The education of young Australians took a belting in 2020.
A rampaging COVID-19 in February and March saw early childhood centres, schools, colleges and universities nervous about how to manage face-to-face learning.
At the start of April, the NSW government told everyone to stay at home, pretty much, although basic care was still provided at child care centres and some schools. Online learning threw up challenges, more daunting for some than others.
Students without a quiet room and supervised siblings, let alone a dedicated laptop with an internet connection, struggled unfairly. Some, as I can attest, simply cranked up their motorbikes and smothered their neighbours in noise and dust.
Pre-schoolers lost friends and daily rhythms. As did those at university.
Most challenged, surely, were those studying for the Higher School Certificate. In late March this group was told that the HSC was going ahead, with full assessment and examination procedures in place. What a call this was for these young people in such an important year in their lives.

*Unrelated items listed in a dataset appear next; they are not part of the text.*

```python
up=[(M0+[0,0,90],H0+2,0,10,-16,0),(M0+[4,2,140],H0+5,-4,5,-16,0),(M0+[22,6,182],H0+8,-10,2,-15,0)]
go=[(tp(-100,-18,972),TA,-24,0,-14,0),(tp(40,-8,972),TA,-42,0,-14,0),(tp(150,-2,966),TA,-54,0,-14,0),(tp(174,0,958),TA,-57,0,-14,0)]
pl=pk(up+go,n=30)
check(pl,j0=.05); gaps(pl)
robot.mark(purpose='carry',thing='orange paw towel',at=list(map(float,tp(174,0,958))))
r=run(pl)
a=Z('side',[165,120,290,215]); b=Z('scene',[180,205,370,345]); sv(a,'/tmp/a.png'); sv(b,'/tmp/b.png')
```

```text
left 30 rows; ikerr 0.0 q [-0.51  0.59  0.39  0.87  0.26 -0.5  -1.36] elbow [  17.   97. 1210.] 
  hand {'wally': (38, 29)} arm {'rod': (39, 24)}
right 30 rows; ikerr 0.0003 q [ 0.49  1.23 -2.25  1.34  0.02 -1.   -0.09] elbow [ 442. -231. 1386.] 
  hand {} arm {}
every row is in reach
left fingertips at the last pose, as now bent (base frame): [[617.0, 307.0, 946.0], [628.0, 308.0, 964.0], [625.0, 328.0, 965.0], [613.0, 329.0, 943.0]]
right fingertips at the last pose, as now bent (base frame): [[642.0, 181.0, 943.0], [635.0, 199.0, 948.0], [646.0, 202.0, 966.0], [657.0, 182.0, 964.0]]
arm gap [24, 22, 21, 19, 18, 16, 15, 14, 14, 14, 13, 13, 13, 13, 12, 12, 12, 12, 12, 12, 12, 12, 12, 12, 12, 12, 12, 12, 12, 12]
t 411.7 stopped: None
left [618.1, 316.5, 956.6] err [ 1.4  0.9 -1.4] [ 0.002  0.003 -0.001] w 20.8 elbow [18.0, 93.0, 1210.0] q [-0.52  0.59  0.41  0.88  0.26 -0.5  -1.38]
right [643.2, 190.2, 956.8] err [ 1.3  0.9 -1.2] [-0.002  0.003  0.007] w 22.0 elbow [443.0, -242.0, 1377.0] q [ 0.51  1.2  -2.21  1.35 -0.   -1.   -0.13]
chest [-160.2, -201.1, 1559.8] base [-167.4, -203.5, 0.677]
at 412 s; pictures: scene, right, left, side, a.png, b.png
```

Out in the valley, however, the level of workplace qualification is dismal.
Now, as schools, colleges and our splendid university gear up for 2021, we should be wary of hoping that things return to normal.
I've examined what normal education achievement looks like across the Hunter, and there is much to be concerned about.
At pre-school level, the region's performance is well below standard. Three of every 10 Hunter toddlers aren't enrolled in an early childhood program in the year before they start school.
The national target is 15 hours a week of formal educational experience for four-year-olds. Our 30 per cent absentee habit is a major problem.
The Hunter's schools also have a performance gap.
NAPLAN results are mediocre, while HSC performance is disappointing. Last year's HSC results across the Hunter were sub-standard. The Sydney Morning Herald's success index (the proportion of a school's results, subject by subject, that receive band 6 awards) shows 18 of the region's 24 government schools in the data base had success rates below the NSW median. Moreover, 11 of these schools performed worse on the index in 2020 than in the previous year.
Sure, education isn't a competitive event. But it's hard to find economic, social, or cultural explanations for such widespread underperformance. We don't live in a region beset by chronic poverty or economic malaise. Is it that we are complacent about the importance of educational achievement?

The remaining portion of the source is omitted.